And Here Comes the Pork
Unfortunately but predictably, bipartisanship has started with the White House and Republicans agreeing to SPEND money on each other's pet priorities. It would be preferable if they would agree to defund anything they don't agree on. We are going to have to forgo a lot of pet priorities to get deficits under control AND to right-size government at all levels.
Since the President has declared himself open to negotiating with hostage takers (let's hope al Qaeda isn't listening), legislators are naturally jumping to take "the compromise" hostage. House Democrats haven't made their demands clear yet; but Harry Reid in the Senate has used the Senate bill to enlarge the deal by including extensions of tax credits for corny ethanol production, the tariff on imported ethanol, and a stimulus grant program packaged as tax credits for renewable energy. This is actually a bipartisan package of pork since many Republicans favor the ethanol provisions (remember Iowa!) while Democrats want the renewable energy incentives.
It may be true as the New York Times headlined that the "Tax Compromise Could Hinge on Energy Provisions." If so, this is a very bad omen going forward. We can't afford to continue the practice of passing bills by larding them up with giveaways to powerful constituencies.
A Brief Look at the Merits of the Bill and the Proposed Addons
- Extension of middle class tax cuts: good idea; should've been permanent. Wouldn't have been bad if this were the entire bill.
- Extension of tax cuts for the rich: the very rich (which doesn't start at $250,000 of annual income as defined in the tax code) deserve coal in their collective stockings after being bailed out by TARP and the Fed. The rich are or aren't going to invest depending on whether there are investment opportunities, and these investment decisions are not much affected by a small change in the nominal tax rate. But, IMHO, increasing government revenues except by expanding the economy shouldn't be the way of curing the deficit.
- Extension of unemployment benefits: certainly more counter-cyclical and stimulating than lower taxes for the rich. Unfortunately there's lots of evidence that extending benefits extends unemployment – and that extended unemployment becomes chronic (see Unemployed, and Likely to Stay That Way). Also the cost adds to the difficulty of creating jobs. Probably should have been less of an extension for the sake of the unemployed.
- Accelerated expensing of capital expenditures: tinkering. Businesses will invest when they see a prospect for more demand.
- Temporary decrease in social security payroll tax: definitely stimulating but token. Adds to doubt over whether social security deficit will be dealt with.
- (addon) extension of credits for corny ethanol: terrible policy. Even Al Gore, who broke a Senate tie in favor of these credits, now admits that they're a failure and counterproductive as energy and environmental policy. This is about Iowa and campaign contributions.

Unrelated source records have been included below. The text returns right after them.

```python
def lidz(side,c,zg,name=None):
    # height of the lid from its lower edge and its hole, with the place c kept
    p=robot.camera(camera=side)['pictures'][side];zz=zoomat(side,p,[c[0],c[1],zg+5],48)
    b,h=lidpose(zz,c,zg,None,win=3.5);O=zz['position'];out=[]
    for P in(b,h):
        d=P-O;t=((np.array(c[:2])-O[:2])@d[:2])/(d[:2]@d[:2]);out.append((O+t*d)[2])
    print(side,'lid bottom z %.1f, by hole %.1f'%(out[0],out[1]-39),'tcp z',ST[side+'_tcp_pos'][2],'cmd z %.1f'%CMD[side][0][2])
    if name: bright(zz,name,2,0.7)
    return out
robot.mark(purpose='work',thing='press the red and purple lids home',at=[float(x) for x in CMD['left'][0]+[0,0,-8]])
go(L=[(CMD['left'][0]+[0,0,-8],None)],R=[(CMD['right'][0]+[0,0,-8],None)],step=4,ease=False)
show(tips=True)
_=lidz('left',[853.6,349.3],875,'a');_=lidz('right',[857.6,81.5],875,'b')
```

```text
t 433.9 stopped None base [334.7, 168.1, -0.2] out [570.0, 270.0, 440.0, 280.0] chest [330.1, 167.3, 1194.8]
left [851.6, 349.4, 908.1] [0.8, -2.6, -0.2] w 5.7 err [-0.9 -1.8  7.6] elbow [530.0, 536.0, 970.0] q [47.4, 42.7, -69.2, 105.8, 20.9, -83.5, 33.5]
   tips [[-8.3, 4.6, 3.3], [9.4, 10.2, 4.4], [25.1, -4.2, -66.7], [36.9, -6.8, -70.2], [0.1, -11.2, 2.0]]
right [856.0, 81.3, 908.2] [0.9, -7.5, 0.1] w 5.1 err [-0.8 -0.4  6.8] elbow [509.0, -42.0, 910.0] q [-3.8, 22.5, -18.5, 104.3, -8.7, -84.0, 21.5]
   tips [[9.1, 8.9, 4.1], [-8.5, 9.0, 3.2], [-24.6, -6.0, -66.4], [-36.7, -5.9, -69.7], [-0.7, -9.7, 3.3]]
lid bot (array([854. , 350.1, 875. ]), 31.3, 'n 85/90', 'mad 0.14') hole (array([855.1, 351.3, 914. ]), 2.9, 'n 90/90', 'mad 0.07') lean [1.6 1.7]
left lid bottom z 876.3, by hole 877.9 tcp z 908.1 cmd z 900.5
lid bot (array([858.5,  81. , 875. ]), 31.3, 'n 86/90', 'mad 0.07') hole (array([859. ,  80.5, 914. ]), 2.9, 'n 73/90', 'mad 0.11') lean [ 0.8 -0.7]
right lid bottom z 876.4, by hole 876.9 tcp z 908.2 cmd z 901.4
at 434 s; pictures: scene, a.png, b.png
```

- (addon) extension of the tariff on IMPORTED ethanol: if ethanol is a good way to reduce dependence on oil and/or reduce greenhouse gasses, why would we want to keep out Brazilian sugar-based ethanol which we don't have to subsidize? Oh yeah, Iowa and campaign contributions.
- (addon) extending stimulus grants for renewable energy projects: the Chinese manufacturers of solar panels should love this (they don't actually use solar photovoltaic panels in China, but they're happy to make them for us). Distorting energy markets is a bad idea. People who used to love corny ethanol (but now hate it) see these credits as the new panacea. Better to let them lapse now than regret them later.
Best would be to get the simplest possible bill out which includes the middleclass tax cuts, realistically it will include more than that. The next Congress should then move forward from the generally excellent recommendations of the deficit commission.
Related posts:
Earmarks Bribe Us with Our Own Money
The Deficit Reduction Draft Proposal is the Stimulus Program We Need!
Cutting the Deficit – Just Do It!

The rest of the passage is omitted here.